President Bukele took office in June 2019, pledging to tackle the legacy of gang violence and corruption in the impoverished Central American nation.
The 38-year-old leader wants to use the loan to improve the equipment of police and the armed forces in the fight against crime but the loan has not been approved yet. In particular, the funds would be used to buy police vehicles, uniforms, surveillance equipment and a helicopter.
“If we wanted to press the button, we would press the button” and remove lawmakers from the legislature, he told supporters outside the building. “But I asked God and God told me: patience, patience, patience.”
The opposition FMLN party accused Bukele of intimidation and acting like “a dictatorship” for trying to force approval of the loan.

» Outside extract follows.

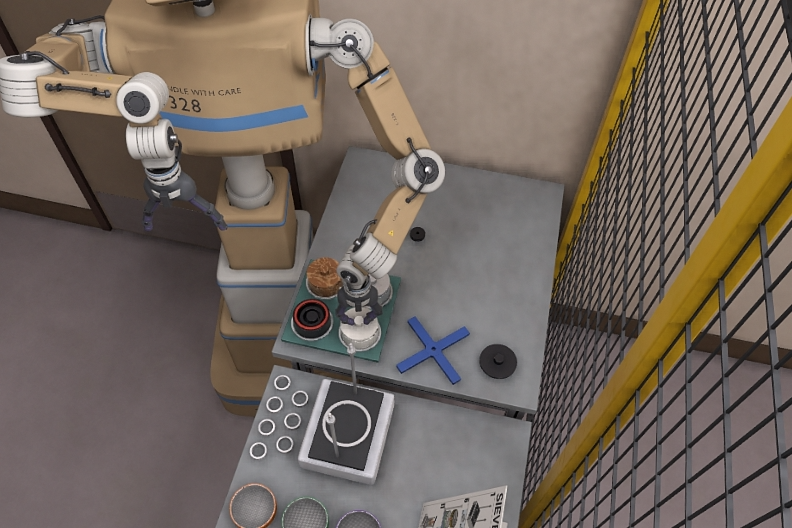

Addressing his supporters, Bukele said polls suggest his New Ideas party would win a majority in the new legislature in 2021’s voting, so there is no need for them to break into it by force now.
“If these scoundrels do not approve (the loan for), the Territorial Control Plan, we will summon them here on Sunday,” setting a week deadline.
Citing El Salvador’s constitution, Bukele’s government had called an extraordinary meeting of the legislative assembly to debate approval of the loan but lawmakers rejected the call, saying it was inadmissible.
In response, Bukele invoked article 87 of the charter that recognizes the people’s right to insurrection, “for the sole purpose of restoring the constitutional order,” and summoned his supporters to the legislature.
The government deployed the police and the military, and since Saturday they have cordoned off the area around the legislative building. The Armed Forces and National Civil Police issued pronouncements stating their loyalty to Bukele.
Meanwhile, the right-wing Nationalist Republican Alliance, which has said it will not vote for the bill, asked the Organization of American States to activate mechanisms to prevent the breakdown of the constitutional order in El Salvador and “act to immediately suspend the self-coup process under way.”
The leftist Farabundo Marti National Liberation Front, or FMLN, issued a statement demanding the president “stop his threats which are typical of a dictatorship.”
The legislative assembly is made up of 84 deputies with 37 from the Nationalist Republican Alliance and 23 from the FMLN, giving them a majority in the body.